Большие часы в углу комнаты отбили пять ударов.
— Я засиделся у вас, принцесса. Простите, но должен откланяться. Дела.
— Ступайте, сеньор маг, — холодно попрощалась Ангела.
Набережная. Ночь. Небо, затянутое тучами. Размытая луна, отражающаяся в хмурых осенних водах реки. Прохладный слабый ветер. Прекрасное место для прогулок. И время. Никого вокруг. Тишина.
Я гулял, наслаждаясь этим замечательным сочетанием стихий и пространства. Вспоминал беседу с Ангелой, ее слова не выходили из головы. Зря. Зря я рассказал ей эту историю. Теперь не могу отбросить прочь гнетущие воспоминания.
Горящий камин слабо освещает большую комнату. Тени играют на стенах. Тягостное молчание. Уже заранее знаешь все вопросы и ответы. Готье с трудом стоит на ногах, опирается одной рукой на резное изголовье кровати. Лицо мокрое от пота, дышит с трудом, хрипит. Попробовал со мной потягаться. Это тебе не раны сращивать. Мне достаточно было взглянуть ему в глаза, чтобы выпить все силы, оставив на грани обморока. Лаура — неверная жена — даже не успела встать. Сейчас полусидит-полулежит, прижимая к себе одеяло. Как будто это ее спасет. Огонь камина освещает ее лицо. Испуганное, растерянное, взволнованное. Не ждали меня здесь. Совсем не ждали. Лаура тщетно ищет, что сказать. Не находит слов. Ее хватает только на судорожное:
— Гийом, не надо… Гийом, давай поговорим!
То-то вы не хотели поговорить со мной раньше. Сбежали, как преступники, которыми в принципе и являетесь. В глазах Лауры пылает ненависть. Любимая, когда ты успела меня возненавидеть? За что? За свою вину?
Смотрю в глаза Готье. Ненависти нет. Есть боль, чувство вины, обреченность и готовность защищать Лауру. Она мне достанется только после его смерти. Готье, дурак, думаю я, с чего ты взял, что она мне нужна? Теперь…

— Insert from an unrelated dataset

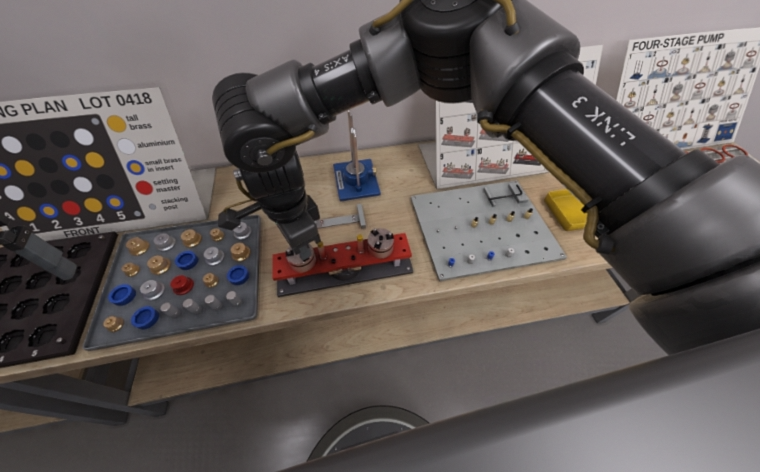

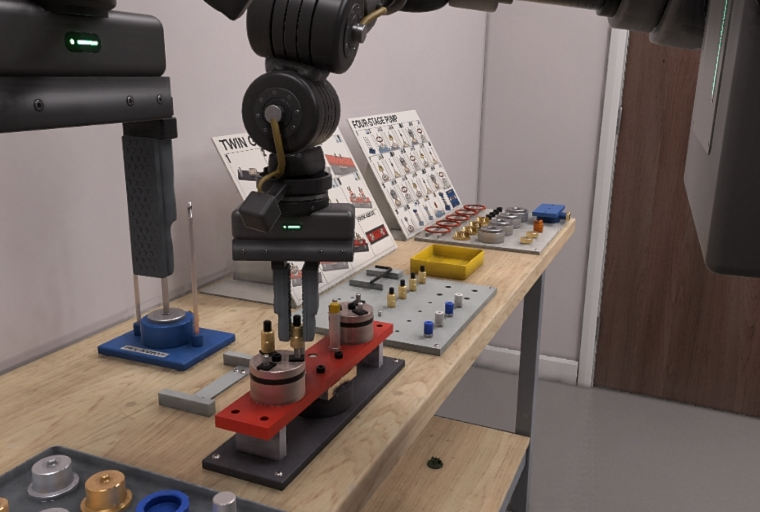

Кисть руки согнута на манер кошачьей лапы, пальцы-когти скребут по воздуху. Один взмах — и на белых простынях появятся темные карминовые пятна.
Молчат. И я молчу. Так не может долго продолжаться. Пальцы-когти нервно скребут по воздуху.
Мои мысли прервал шум за спиной. Оборачиваться не стал. И так все ясно. Судя по речи, пьяная компания дворян возвращается с веселой гулянки. Карета и телохранители ждут меня в квартале отсюда. Я всегда прогуливаюсь в одиночестве, ибо молчаливая охрана, следующая рядом, портит все удовольствие. Да и лишнее это. Ибо та компания, хоть голоса и говорили об агрессивности и желании приключений, была не опасна. Для меня.
— Эй, ты! Стой, кому сказали! — кричит мне кто-то хриплым голосом.
Оборачиваюсь. Трое. Судя по одежде и манере держаться — дворяне. На поясах мечи. Тот, что простужен, кашляет и вновь повторяет:
— Стоять!
На мне были длинный плащ и шляпа с короткими полями. Такие здесь обычно носят юристы, чиновники, королевские служащие.
— Сеньоры, посмотрите, кто встал у нас на дороге! — восклицает второй, в красном камзоле.
— Ха, да эта чернильная душа уже наделала в штаны от страха! — смеется третий, он принял бледность моего лица за испуг. Зря.
— Не бойся, не тронем. Не станем марать о тебя руки. Снимай плащ! — велит простуженный.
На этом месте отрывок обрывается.